Brasil registra 22 mil novos contágios por Covid; total passa de 5,22 milhões

Agência O Globo |

O Brasil registrou este sábado 22.097 novos casos e 461 novos óbitos por coronavírus. A pandemia, até agora, provocou 5.223.667 contágios e 153.690 vítimas fatais no país, de acordo com boletim do consórcio de imprensa.

A iniciativa é formada por O GLOBO, Extra, G1, Folha de S.Paulo, UOL e O Estado de S. Paulo e reúne informações das secretarias estaduais de Saúde divulgadas diariamente até às 20h.

A média móvel de óbitos foi de 493. Durante toda a semana, este índice foi semelhante ao visto no início de maio, e é quase metade daquele averiguado entre julho e setembro, quando a pandemia chegou ao pico de casos e mortes no Brasil.
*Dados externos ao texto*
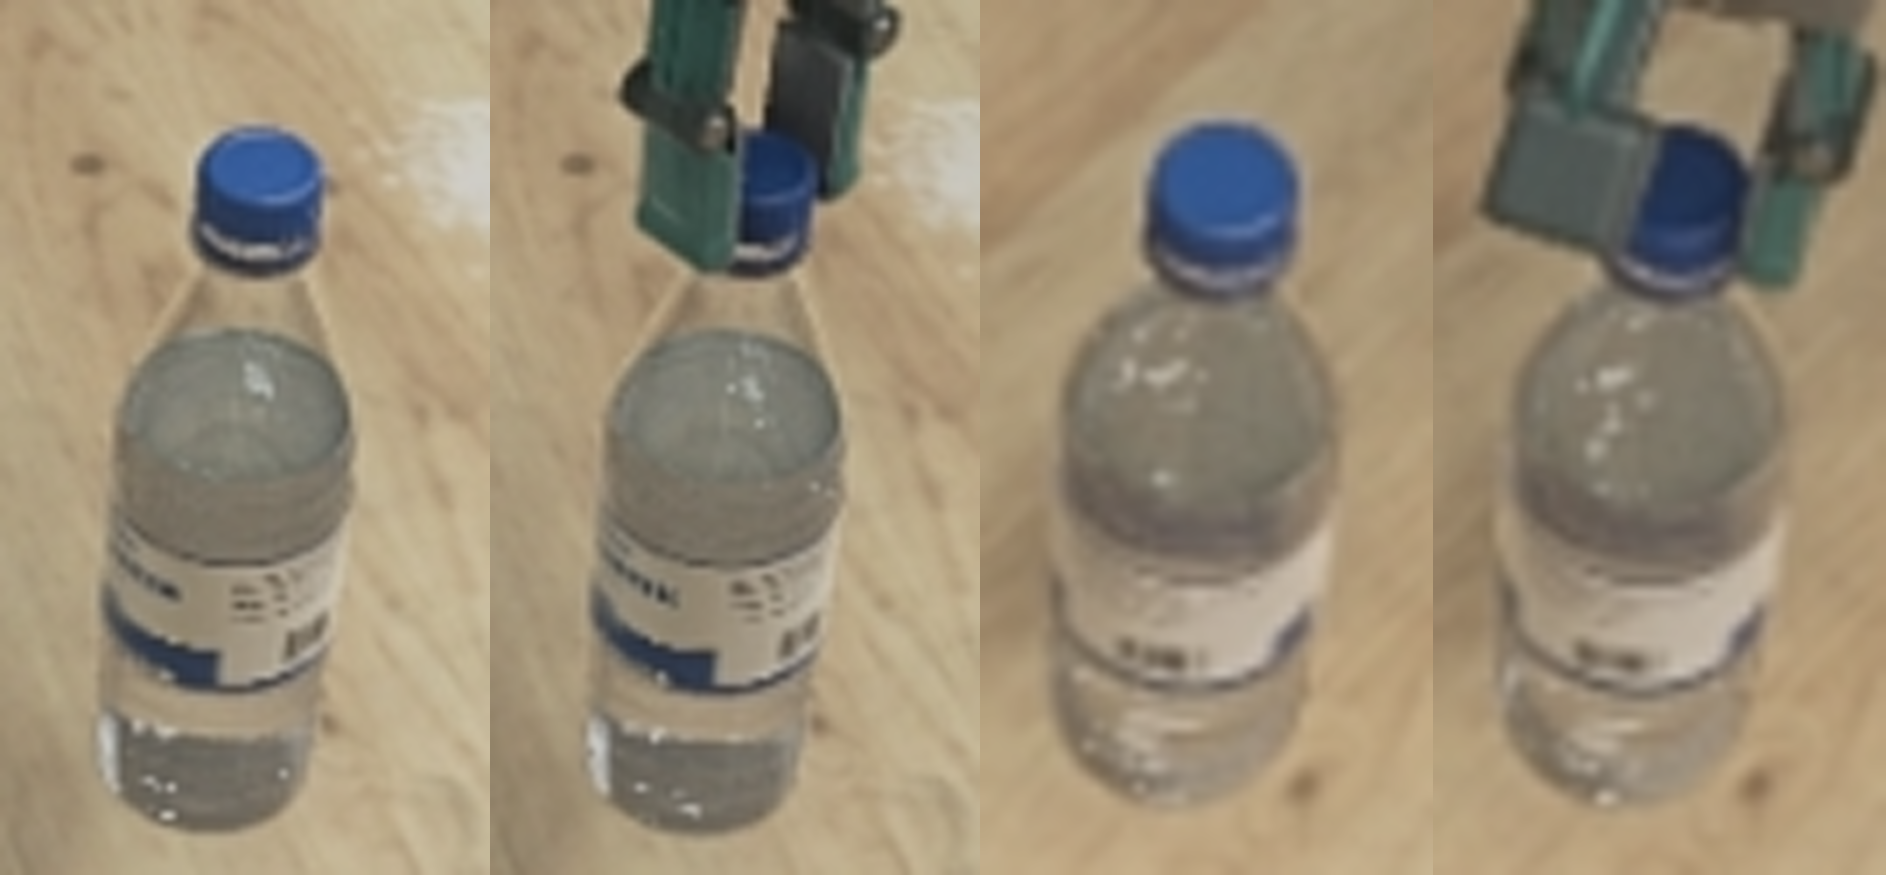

A "média móvel de 7 dias" faz uma média entre o número de mortes do dia e dos seis anteriores. Ela é comparada com média de duas semanas atrás para indicar se há tendência de alta, estabilidade ou queda. O cálculo é um recurso estatístico para conseguir enxergar a tendência dos dados abafando o "ruído" causado pelos finais de semana, quando a notificação de mortes se reduz por escassez de funcionários em plantão.

Dezenove estados apresentaram tendência de queda na média móvel de óbitos: Acre, Amapá, Amazonas, Bahia, Ceará, Espírito Santo, Goiás, Mato Grosso, Mato Grosso do Sul, Minas Gerais, Pará, Paraná, Pernambuco, Rio Grande do Sul, Rondônia, Roraima, Santa Catarina, São Paulo e Tocantins.

Houve tendência de alta em três estados: Paraíba, Piauí e Rio Grande do Norte. Além do Distrito Federal, o índice permaneceu estável em quatro estados: Alagoas, Maranhão, Rio de Janeiro e Sergipe.

A busca pela cura da Covid-19 nesta semana foi embalada por um embate político entre o governador de São Paulo, João Doria (PSDB), e o presidente Jair Bolsonaro (sem partido). Doria afirmou, na última quinta-feira, que a vacina contra o novo coronavírus será compulsória no estado, mas o presidente disse, no dia seguinte, que essa medida só poderia ser tomada sob a anuência do governo federal.

Sem citar Doria ou São Paulo diretamente, Bolsonaro destacou trechos de duas leis em suas redes sociais. A lei 13.979, proposta e sancionada pelo próprio presidente neste ano, determina que poderá ser realizada a vacinação compulsória. Bolsonaro, no entanto, ressaltou o termo "poderão", na condicional.

A outra lei citada pelo presidente é a lei 6.259, de 1975, que trata sobre o PNI (Programa Nacional de Imunizações). Bolsonaro destacou um trecho que estabelece que o programa é de responsabilidade do Ministério da Saúde e que os governos estaduais "poderão propor medidas legislativas complementares", mas apenas com a "anuência prévia do Ministério da Saúde".

Na quinta-feira, o Conass (Conselho Nacional dos Secretários de Saúde) pediu, em ofício enviado ao ministro da Saúde, Eduardo Pazuello, que o governo federal compre doses da vacina chinesa contra o coronavírus, a ConoraVac, produzida no Brasil em conjunto com o Instituto Butantan, e a inclua no PNI. A iniciativa não tem o apoio de Pazuello. João Doria aguarda um repasse do ministério para a compra de 60 milhões de doses do imunizante.

O CoronaVac está na fase final de testes em voluntários. Até o momento, os estudos não mostram efeitos adversos significativos da vacina e está prevista a chegada de 6 milhões de doses do imunizante ao Instituto Butantan, ainda neste mês, prontas para serem usadas, se o imunizante receber a aprovação da Anvisa.